The Department of Agriculture responded thusly;
“The Minister is very much aware of the importance of competition in the beef and lamb sector. For this reason, it is critically important to have a robust legal basis for the evaluation of proposals for mergers and acquisitions in these sectors. The competent authority in this case was the European Commission’s Directorate General for Competition.
“The Minister noted the outcome of the Commission’s decision last week on this particular case. He also noted that the proposal has been analysed in accordance with the established procedure under competition law rules. The analysis took into account the impact of the merger on competition in the beef and lamb sector. It also examined potential impacts on consumers by assessing the potential impact on competition in the downstream markets relating to the sale of fresh meat.
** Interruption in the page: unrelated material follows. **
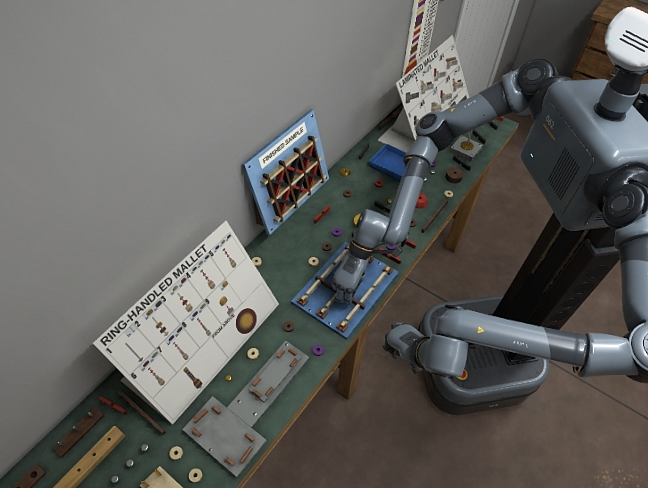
“Without prejudice to this particular case, it is generally accepted that there are inequalities in bargaining power along the supply chain. The European Commission has established a High Level Forum on the Better Functioning of the Food Supply Chain to look at these issues. Ireland will play its part with other member states and with industry stakeholders in the deliberations at this forum. In addition , the Minister has recently established a legal framework for the recognition of Producer Groups in the Beef Sector, and an amendment to Ireland’s Rural Development Programme to encourage the establishment of such groups is at present being considered by the Commission.”
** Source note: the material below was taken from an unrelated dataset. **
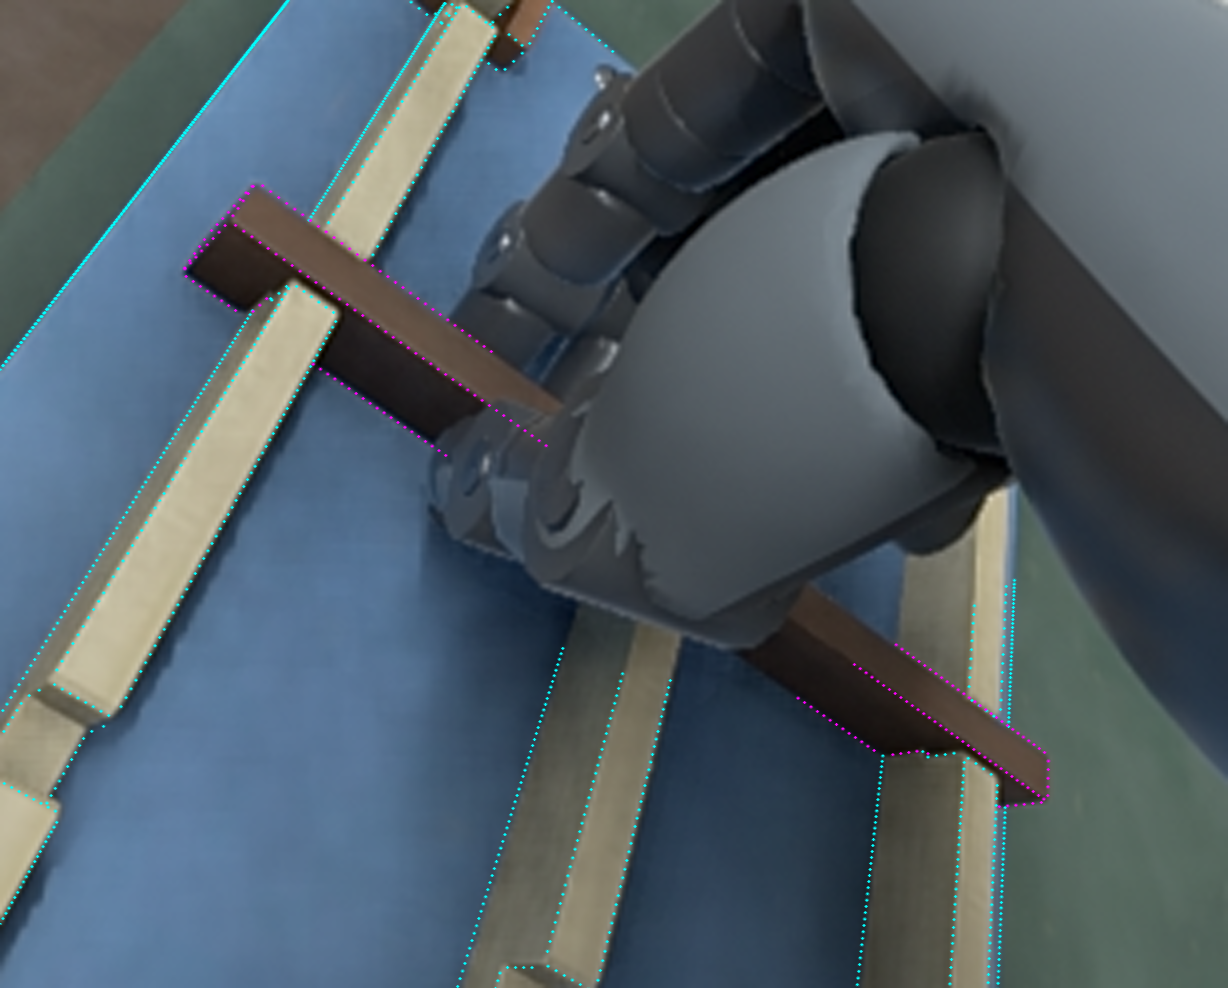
Take from that what you will. The reason this is frustrating is because, although it is clear from the various statements that the Commission’s own framework is universally seen as flawed, there are details being held back. Like, if the Commission goes against its own thresholds, who then holds these decisions accountable? Is Larry Goodman bad for the Irish and European food sector, and if so, why was this merger approved? Personally, I think the silence is deafening on this matter. Something is clear though, the EU is not an open organisation.
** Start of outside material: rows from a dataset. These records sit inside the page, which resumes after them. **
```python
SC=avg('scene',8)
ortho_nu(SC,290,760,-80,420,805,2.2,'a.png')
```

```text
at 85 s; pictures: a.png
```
What it Means for Irish Consumers
The EU says it is looking to strengthen European companies as they compete with Brazilian rivals in this sector. This is part of the reason we are seeing larger and larger mergers. However, it is becoming obvious to those of us who watch the EU closely, they are favouring larger corporations not because it is trying to strengthen Europe. Angela Merkel has been very vocal in her support of TTIP and CETA, trade agreements that would open the door for large multinationals from across the Atlantic to flaunt current European regulations on a wide range of categories, including workers’ right and the environment, and effectively crush smaller European businesses.
PMCA suggests a number of areas where the market could be improved with integration and increased auctioning, just a few of many. Will the EU heed this advice? It is unlikely seeing as they rejected the main point of not letting the merger happen in the first place.
All of this is bad for you, the consumer. This deal, amongst others, has shown that the EU is telling us they are pro competition and regulation that benefits us all as consumers and as citizens while in practice, the very opposite is happening. An excellent example is a report that came out this week about Irish media ownership. Something is rotten in the states of Europe.